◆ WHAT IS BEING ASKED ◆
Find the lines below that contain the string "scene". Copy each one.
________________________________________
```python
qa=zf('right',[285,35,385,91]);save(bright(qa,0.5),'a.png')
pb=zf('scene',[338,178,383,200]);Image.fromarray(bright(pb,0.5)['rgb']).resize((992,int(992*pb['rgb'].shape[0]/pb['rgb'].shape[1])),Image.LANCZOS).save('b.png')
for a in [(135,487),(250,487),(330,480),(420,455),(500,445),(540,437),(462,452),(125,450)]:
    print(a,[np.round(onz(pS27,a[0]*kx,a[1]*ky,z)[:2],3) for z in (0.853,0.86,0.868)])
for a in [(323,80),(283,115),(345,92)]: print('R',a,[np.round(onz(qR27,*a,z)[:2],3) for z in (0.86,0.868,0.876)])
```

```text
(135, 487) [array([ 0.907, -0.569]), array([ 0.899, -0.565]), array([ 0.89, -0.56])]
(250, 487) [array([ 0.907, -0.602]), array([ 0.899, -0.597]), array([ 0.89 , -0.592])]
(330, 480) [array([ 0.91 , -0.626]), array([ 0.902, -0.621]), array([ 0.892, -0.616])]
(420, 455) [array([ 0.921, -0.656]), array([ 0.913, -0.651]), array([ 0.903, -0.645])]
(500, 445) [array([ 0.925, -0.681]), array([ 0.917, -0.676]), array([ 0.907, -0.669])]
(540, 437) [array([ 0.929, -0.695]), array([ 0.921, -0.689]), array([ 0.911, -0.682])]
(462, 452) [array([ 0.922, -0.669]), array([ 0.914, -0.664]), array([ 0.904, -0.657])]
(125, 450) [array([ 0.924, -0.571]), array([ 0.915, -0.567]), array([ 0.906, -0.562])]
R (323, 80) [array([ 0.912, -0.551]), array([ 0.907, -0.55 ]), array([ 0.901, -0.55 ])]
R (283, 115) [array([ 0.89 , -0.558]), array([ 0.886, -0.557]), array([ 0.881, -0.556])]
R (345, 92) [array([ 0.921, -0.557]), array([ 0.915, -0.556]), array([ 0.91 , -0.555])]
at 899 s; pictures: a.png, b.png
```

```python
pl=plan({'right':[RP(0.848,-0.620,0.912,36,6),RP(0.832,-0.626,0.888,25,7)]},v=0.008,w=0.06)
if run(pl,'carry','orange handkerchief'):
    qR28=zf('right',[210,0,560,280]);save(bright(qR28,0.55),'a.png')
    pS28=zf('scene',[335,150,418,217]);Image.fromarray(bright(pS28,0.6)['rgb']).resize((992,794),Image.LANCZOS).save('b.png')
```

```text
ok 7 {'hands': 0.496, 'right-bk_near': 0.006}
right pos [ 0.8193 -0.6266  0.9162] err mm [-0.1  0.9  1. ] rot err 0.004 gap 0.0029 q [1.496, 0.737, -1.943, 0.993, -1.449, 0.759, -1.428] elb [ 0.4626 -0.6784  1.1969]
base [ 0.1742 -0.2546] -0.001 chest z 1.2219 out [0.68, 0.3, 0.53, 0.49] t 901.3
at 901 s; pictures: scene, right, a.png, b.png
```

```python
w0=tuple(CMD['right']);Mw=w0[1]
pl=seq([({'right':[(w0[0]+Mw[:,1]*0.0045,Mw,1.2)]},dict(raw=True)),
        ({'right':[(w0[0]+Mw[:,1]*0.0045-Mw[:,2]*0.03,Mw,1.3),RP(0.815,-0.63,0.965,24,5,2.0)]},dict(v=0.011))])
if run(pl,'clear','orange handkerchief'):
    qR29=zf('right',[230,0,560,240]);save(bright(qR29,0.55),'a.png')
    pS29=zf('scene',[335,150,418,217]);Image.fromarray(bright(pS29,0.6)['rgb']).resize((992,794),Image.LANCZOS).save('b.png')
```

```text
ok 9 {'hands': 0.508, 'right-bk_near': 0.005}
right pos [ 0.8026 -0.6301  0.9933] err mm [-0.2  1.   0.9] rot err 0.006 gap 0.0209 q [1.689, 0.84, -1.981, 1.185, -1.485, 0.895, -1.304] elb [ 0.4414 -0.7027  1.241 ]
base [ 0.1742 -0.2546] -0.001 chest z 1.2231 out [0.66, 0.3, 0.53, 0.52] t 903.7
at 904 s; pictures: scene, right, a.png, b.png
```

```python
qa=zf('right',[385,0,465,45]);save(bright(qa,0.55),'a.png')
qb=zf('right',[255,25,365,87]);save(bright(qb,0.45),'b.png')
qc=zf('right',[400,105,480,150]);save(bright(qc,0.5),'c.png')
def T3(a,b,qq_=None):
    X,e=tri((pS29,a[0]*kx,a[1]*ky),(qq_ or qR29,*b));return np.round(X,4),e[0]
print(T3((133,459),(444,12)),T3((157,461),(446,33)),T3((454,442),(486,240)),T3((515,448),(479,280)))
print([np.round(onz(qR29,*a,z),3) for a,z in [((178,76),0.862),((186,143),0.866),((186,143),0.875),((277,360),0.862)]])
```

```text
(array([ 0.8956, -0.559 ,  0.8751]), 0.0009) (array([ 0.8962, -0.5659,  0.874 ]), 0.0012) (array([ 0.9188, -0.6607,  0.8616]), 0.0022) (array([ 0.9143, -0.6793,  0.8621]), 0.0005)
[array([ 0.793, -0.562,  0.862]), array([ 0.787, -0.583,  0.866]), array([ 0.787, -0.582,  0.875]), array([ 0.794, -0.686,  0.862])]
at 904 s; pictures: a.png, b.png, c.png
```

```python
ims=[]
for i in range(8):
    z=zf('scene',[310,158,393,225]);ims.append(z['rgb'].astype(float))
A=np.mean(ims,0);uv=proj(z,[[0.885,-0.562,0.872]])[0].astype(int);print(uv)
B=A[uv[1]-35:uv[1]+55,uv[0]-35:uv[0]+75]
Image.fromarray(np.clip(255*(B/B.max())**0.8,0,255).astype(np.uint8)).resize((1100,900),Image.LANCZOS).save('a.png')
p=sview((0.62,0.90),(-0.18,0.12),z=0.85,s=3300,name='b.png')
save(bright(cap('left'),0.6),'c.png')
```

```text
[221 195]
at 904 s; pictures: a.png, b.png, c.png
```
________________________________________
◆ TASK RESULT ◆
pb=zf('scene',[338,178,383,200]);Image.fromarray(bright(pb,0.5)['rgb']).resize((992,int(992*pb['rgb'].shape[0]/pb['rgb'].shape[1])),Image.LANCZOS).save('b.png')
    pS28=zf('scene',[335,150,418,217]);Image.fromarray(bright(pS28,0.6)['rgb']).resize((992,794),Image.LANCZOS).save('b.png')
at 901 s; pictures: scene, right, a.png, b.png
    pS29=zf('scene',[335,150,418,217]);Image.fromarray(bright(pS29,0.6)['rgb']).resize((992,794),Image.LANCZOS).save('b.png')
at 904 s; pictures: scene, right, a.png, b.png
    z=zf('scene',[310,158,393,225]);ims.append(z['rgb'].astype(float))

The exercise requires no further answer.